Bize Muhammed b. Beşşâr, ona Gundar, ona Şu'be, ona da Ebu Cemre şöyle rivayet etmiştir:
Ben, İbn Abbas ile insanlar arasında tercümanlık yapıyordum. İbn Abbas şöyle anlattı: Abdülkays oğulları heyeti Hz. Peygamber'in (sav) huzuruna gelmişlerdi. Hz. Peygamber (sav), "Kim bu heyet -ya da kim bu insanlar-?" diye sordu. Onlar da, 'Rabîa'yız' dediler. Hz. Peygamber (sav), "Cemâate -veya heyete- merhaba, hoş geldiniz. Allah utandırmasın ve pişman etmesin" dedi. Onlar, 'Biz uzak yerden geliyoruz. Bizimle senin aranda Mudar kafilerinin şu kabilesi var. Bu yüzden ancak haram aylarda sana gelebiliyoruz. Bize öyle şeyler söyle ki, geride bıraktıklarımıza onları haber verelim ve o sayede cennete girelim' dediler. Hz.
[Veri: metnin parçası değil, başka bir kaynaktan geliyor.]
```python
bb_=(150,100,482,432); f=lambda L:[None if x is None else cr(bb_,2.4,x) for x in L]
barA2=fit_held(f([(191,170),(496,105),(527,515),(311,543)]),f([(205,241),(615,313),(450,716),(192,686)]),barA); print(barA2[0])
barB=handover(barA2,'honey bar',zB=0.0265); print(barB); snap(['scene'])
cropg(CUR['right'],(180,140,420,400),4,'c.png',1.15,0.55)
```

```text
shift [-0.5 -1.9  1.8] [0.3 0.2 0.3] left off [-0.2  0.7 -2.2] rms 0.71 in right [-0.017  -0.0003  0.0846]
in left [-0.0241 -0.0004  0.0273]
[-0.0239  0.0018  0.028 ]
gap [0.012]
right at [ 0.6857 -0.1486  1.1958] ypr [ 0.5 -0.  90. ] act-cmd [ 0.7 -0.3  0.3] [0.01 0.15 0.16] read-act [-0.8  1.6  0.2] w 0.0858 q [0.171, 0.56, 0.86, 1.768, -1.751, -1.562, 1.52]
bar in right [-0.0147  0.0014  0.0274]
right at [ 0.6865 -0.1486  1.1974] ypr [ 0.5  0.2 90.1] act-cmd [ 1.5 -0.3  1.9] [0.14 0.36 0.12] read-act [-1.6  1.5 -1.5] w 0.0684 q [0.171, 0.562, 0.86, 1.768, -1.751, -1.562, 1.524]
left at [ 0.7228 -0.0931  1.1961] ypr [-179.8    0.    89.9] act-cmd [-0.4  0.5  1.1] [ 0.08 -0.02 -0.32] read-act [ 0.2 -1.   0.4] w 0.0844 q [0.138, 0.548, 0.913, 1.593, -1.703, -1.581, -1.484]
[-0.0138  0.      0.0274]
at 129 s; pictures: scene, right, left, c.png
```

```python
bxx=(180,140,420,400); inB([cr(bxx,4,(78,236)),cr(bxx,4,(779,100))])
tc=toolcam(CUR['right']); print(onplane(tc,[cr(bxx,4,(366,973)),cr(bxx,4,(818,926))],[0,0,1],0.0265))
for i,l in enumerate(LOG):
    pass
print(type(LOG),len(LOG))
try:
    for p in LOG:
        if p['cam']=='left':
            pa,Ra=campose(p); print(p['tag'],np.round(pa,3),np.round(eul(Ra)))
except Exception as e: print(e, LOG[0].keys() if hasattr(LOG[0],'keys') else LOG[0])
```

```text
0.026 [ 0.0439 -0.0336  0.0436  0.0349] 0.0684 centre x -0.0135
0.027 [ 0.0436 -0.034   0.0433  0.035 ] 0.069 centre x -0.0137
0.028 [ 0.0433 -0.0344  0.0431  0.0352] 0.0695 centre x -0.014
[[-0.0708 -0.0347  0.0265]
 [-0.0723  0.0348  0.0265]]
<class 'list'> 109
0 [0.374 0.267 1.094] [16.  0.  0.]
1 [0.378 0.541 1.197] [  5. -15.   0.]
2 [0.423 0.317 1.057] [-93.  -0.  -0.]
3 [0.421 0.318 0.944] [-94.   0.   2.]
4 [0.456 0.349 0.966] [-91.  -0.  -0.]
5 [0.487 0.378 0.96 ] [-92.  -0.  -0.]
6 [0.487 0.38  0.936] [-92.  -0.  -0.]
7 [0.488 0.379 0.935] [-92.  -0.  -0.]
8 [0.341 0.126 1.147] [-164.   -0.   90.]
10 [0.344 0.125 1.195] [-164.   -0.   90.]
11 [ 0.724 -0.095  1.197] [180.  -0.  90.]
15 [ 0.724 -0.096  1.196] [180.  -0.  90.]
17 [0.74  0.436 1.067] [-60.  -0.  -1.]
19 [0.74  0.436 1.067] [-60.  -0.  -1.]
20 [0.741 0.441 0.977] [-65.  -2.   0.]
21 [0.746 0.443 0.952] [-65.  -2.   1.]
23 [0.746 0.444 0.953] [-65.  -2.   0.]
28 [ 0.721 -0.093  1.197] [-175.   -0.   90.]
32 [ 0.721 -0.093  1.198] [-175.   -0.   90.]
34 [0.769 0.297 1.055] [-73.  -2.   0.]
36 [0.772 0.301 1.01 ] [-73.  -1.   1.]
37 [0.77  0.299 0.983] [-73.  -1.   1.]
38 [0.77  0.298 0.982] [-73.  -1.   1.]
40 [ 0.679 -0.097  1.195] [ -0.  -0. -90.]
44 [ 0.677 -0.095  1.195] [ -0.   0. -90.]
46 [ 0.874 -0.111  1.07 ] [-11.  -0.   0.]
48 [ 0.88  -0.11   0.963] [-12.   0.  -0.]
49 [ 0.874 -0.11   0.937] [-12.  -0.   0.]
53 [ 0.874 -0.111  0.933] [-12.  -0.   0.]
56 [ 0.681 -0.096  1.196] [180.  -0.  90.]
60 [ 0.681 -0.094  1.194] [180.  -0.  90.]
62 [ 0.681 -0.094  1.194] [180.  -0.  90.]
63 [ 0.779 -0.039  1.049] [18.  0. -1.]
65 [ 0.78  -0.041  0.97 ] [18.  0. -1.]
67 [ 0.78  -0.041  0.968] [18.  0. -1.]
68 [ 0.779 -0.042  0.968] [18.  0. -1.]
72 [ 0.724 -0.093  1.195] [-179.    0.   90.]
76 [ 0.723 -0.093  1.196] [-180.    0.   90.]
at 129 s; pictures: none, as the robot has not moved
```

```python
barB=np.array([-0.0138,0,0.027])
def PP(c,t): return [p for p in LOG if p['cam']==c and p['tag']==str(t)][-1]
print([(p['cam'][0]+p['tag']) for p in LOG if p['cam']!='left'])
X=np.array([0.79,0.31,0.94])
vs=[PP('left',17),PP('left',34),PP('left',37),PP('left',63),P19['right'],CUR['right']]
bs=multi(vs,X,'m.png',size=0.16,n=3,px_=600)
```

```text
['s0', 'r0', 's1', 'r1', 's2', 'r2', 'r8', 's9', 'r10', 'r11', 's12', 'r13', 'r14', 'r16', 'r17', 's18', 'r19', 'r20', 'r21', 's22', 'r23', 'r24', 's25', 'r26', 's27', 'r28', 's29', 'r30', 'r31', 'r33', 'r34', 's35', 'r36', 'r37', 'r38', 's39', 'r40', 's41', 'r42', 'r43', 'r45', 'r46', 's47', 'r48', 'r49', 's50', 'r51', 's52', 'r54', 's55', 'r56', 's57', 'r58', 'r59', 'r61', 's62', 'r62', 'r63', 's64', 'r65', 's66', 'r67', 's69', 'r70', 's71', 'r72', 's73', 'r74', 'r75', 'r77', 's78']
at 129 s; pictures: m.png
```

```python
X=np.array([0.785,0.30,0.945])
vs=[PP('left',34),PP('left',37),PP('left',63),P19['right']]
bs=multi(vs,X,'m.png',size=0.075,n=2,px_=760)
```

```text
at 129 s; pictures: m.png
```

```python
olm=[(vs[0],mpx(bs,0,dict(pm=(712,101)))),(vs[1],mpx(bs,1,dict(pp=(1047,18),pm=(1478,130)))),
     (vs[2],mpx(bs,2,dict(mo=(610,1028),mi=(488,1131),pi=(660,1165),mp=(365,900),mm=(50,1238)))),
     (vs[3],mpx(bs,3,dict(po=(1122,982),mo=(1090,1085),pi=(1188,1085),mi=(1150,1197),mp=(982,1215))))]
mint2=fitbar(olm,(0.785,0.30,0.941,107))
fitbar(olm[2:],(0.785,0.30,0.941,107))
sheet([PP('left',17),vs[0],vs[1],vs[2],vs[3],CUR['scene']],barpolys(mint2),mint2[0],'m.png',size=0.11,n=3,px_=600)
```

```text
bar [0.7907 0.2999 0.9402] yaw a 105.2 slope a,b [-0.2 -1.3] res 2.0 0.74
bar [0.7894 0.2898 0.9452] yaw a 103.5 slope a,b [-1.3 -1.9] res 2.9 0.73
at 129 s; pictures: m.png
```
Peygamber (sav) de, onlara dört şeyi emretti, dört şeyi de yasakladı. Onlara, aziz ve celil olan Allah'ın birliğine iman etmelerini emretti. Sonra da, "Allah'ın birliğine iman etmek ne demek, bilir misiniz?" diye sordu. Onlar, 'En doğrusunu Allah ve rasulü bilir' dediler. Hz. Peygamber (sav) şöyle devam etti: "Allah'tan başka ilah olmadığına ve Muhammed'in de Allah'ın rasulü olduğuna şehadet etmek, namaz kılmak, zekât vermek, Ramazan (orucunu) tutmak ve ganimetin beşte birini vermektir." Ayrıca Rasûlullah (sav) onlara dübbâı (kuru kabağın içi oyularak yapılan su kabı), hantemi (topraktan yapılan su testisi), müzeffeti (içi ziftle kaplanmış kap) ve nakîri (hurma kütüğünün içi oyularak yapılan su kabı) yasakladı. Râvi Şube, nakîr kelimesini bazen mukayyer diye telaffuz ederdi. Sonra şöyle buyurdu: "Bunları aklınızda tutun ve geride bıraktıklarınıza haber verin."